The problem is that too many of their prices are, to my mind, unrealistic. I recently spent a weekend in Edinburgh—and spent a lot of time in the Royal Mile – so I browsed around the many whisky shops, including the outlet at The Scotch Whisky Experience.

OK, it was the Royal Mile, awash with battalions of tourists, many keen to take a good bottle of malt back to Berlin, Beijing, Baltimore or Buenos Aires. However, many must have felt that they could buy some of those whiskies cheaper back home.

Almost every bottle at the Scotch Whisky Experience was £10 more than at my favourite bootlegger (and he isn’t cut-price), with one famous malt more than twice what I paid for it at the distillery. Almost all whiskies at the Experience were “mainstream” – familiar bottles produced by the makers themselves (whether Diageo, Edrington, Chivas Brothers or whoever), which allowed clear comparisons with supermarket and off-licence prices…

Things were different in some of the whisky shops. Many sold single-cask bottlings and other special expressions of countless different malts, some from rarely-seen distilleries, but most bottles were priced from the high forties upwards. Older bottlings, that is 15 or 18-years, were usually far nearer £100 than £50. Even older blended malts, often with labels I had never seen before, were well over £50. Even allowing for the current weakness of sterling against the dollar and the euro, such prices must strike many tourists as steep.
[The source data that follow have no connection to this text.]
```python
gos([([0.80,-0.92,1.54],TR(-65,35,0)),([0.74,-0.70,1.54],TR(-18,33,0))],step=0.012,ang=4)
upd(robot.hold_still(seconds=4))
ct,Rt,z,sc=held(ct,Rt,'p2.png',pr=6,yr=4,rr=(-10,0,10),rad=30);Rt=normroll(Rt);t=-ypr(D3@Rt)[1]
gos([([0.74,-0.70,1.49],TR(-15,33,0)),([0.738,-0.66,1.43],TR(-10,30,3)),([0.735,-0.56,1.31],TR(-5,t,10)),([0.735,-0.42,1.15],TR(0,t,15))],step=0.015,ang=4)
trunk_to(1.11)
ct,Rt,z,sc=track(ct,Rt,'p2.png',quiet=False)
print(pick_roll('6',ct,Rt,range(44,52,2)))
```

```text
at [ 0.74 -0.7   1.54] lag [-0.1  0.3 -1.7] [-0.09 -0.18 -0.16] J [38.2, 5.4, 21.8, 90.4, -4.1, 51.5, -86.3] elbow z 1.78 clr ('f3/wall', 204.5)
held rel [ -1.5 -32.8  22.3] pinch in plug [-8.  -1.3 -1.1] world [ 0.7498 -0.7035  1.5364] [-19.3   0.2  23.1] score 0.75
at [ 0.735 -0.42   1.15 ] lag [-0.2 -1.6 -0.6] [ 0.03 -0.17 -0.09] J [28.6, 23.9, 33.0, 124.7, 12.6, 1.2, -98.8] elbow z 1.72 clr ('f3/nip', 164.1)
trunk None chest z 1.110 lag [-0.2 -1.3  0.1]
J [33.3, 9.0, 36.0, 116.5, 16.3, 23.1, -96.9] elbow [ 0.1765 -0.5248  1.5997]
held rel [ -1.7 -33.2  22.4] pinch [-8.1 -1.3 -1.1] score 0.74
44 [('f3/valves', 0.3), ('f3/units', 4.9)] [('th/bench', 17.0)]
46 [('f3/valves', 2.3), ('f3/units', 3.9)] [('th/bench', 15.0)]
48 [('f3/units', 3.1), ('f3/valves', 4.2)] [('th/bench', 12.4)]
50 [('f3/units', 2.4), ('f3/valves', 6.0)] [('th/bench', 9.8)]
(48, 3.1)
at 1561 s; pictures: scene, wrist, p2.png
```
For those with fat wallets, there were some collectable malts at mind-blowing prices, including an ancient Macallan at a cool £25,500 plus a row of Port Ellens running from around £2000 to more than £4000.

At the end of the day, after looking at all the bottles in all the shops, I hardly saw one that seriously tempted me. Simply because they all struck me as overpriced. True, this was Edinburgh’s Royal Mile, but it doesn’t means whiskies there should cost a king’s ransom.